The Heap?

Furthermore, what happens with the following 2 examples (are both stored on the heap, or..)?

Mark.

P.S. I apologise for the newbie questions. Maybe I should take back my previous pseudonym of markusn00b?

P.P.S. I apologise for having to apologise.

P.P.P.S Ad infinitum..

Most C and C++ implementations rely on both a heap and a stack. However you may not find it in a book on the subject because neither are mandated by the standard, how an implementation organises its own memory is implementation defined.

malloc, realloc, calloc and new all allocate from the local heap. The local heap is the memory in the heap available to the program as opposed to the system heap, the memory available to the entire system. In an embedded program the program heap and system heap are often the same but for Windows and Linux they are very different, the program rarely as access to the entire memory of the system under Windows or Linux. In the days of 16 bit Windows the size of the program heap had to be set in the linker.

Variables with automatic scope (look up the auto keyword) are allocated from the stack (if the implementation has one). The stack is another area of memory the size of the used stack grows and shrinks as function calls are made. Each time a function call is made, the current state of the processor and the return address are stored to the stack space is also reserved on the stack for any auto variables in the function just called, that is variables local to the function.

Data declared at file scope or data declared at function scope with the static keyword are stored in the data segment. This is a section of data that the C start-up code allocates (if required) and initialises. These variables are normally split into 2 sections, those with a non-zero initial value and those with a zero initial value or non initial value (which automatically get assign zero). The later section needs to have their initial values stored in the program code so that c start-up can initialise them properly, those in the latter section can just be zeroed programmaticall y.

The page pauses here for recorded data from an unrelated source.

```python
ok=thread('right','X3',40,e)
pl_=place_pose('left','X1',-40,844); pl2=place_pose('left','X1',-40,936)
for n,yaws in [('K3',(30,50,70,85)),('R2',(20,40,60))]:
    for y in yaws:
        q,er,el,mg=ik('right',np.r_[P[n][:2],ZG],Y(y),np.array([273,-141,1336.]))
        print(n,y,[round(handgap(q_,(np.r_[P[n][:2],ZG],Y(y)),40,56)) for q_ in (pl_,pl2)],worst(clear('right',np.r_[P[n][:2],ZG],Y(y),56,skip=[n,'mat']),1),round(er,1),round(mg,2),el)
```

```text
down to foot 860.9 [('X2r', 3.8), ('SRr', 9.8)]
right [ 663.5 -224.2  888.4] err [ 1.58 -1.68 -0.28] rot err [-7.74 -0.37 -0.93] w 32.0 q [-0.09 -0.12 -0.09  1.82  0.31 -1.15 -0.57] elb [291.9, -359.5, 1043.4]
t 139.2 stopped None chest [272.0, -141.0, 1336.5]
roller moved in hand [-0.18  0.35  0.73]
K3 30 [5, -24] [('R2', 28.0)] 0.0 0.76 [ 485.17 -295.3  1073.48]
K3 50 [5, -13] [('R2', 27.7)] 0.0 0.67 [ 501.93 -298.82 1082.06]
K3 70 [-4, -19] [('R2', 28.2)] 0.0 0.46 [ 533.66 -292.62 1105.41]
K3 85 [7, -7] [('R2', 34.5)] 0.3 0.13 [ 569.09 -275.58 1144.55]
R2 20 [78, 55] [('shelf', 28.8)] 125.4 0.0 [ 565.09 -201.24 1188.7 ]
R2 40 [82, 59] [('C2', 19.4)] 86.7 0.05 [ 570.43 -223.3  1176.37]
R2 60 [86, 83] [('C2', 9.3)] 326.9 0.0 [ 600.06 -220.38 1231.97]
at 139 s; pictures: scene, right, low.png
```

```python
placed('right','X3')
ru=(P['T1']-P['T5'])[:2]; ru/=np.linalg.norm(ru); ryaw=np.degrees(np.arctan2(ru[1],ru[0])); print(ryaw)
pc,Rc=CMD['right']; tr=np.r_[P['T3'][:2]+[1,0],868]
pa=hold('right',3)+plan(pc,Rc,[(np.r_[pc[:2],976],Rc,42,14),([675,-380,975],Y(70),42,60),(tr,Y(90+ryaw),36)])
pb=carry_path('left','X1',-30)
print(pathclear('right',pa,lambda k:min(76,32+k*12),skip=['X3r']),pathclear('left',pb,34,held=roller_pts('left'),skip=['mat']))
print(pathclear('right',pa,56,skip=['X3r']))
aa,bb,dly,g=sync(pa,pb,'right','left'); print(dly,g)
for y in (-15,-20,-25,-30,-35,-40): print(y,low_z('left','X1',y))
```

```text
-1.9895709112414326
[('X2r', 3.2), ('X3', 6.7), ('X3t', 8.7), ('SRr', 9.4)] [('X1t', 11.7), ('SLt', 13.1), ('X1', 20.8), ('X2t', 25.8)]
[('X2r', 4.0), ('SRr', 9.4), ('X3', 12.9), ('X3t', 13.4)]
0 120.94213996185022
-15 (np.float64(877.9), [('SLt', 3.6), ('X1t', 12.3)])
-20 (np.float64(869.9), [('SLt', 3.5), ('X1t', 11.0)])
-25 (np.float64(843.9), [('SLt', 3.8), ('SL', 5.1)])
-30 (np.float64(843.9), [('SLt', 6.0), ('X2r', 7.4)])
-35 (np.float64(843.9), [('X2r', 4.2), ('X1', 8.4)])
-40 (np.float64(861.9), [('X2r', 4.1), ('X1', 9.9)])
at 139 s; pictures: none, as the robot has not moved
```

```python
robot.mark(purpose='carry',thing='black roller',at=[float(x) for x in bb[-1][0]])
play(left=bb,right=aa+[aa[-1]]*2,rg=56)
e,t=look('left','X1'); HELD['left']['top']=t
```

As to your code, truely I should ask if that code is inside or outside a function, however since you have called malloc it must be inside a function.

Therefore the first declaration allocates an int pointer on the stack, then calls malloc to allocate data for 4 ints on the heap and stores a pointer to it in the int pointer.

The second declaration allocates an array of 4 ints on the stack.

It would normally be considered bad practice to allocate large objects (more than a few hundred bytes) on the stack. For a recursive function allocating more than a few bytes on the stack is likely to be a bad idea. However it does rather depend on how your implementation organises its memory.

Thanks. That's a great explanation.

Mark.

Banfa, what about if his code was under main? Is main treated just like any other function (the first) and the automatic variables allocated on the stack?

Incidentally just today I was trying to find out the entire memory available on a programs heap on my windows (with g++ on mingw) and I could allocate an array of char[125000] 17029 times and failing on the 17030th array. That's almost 2gb. My laptop (on which I was doing this) has 3gb of RAM. So it seems like the heap is much more than you would expect. This apparently has something to do with how windows allocates memory that is 'really not there' physically. I have no idea whether it does this for the stack also.
Finally, for my 2gb allocation, the taskman showed memory usage of under 150000KB I wonder why.

Regards,

Alex

Yes main is like any other function in this respect.

I have worked with embedded micro-controllers whose compilers had a switch to make all function local variables default to static allocation rather than auto allocation (effectively taking them off the stack an putting the onto the heap.

On (32bit) WIndows any program can have up to 2Gbyte of allocated memory with another 2Gbyte reserved for the system to use on behalf of the program.

That 2Gbyte can be made up using heap, stack or statically allocated data. On Windows both the heap and stack of a program is expandable to accommodate what the program allocates (up to the 2Gbyte limit).

Windows (and Linux) can supplement physical memory with a swap file on the hard drive giving the computer more available memory that its actually physical memory.

A can not explain why taskman has the number wrong, it may in fact be displaying the physical ram being used by your program rather than the amount of memory it has allocated. Try Process Explorer from SysInternals (google it).

You are right. Taskman only shows the 'Physical memory' procexp calls it 'Working memory'. Actually I had tried procexp too and found this 'Working memory' to be the same as what taskman reported, but when you mentioned it, I checked it again and realised I had to enable a column that shows the virtual memory size (called just 'virtual size' by the program) that shows the entire 2gb allocated to the process. I had read about this 2gb-program and 2gb-OS thing but it wasn't very clear to me. Now I think it is! I suspect on machines that support 64GB virtual memory I could allocate almost half of that right?

Regards,

Alex.

In 64 bit windows 32 bit applications are allocated 4Gbyte of address space by the OS, however they need to be compiled with the /LARGEADDRESSAWA RE to be able to access >2Gbyte of address space.

64bit applications get 8Tbyte of address space, with 8Tbyte reserved for the OS.

Having the address space does not mean you can allocate the memory, you can only allocate the memory if you have the address space and the RAM (or swap file ram).

I am not quite sure where you got the 64Gbyte limit from.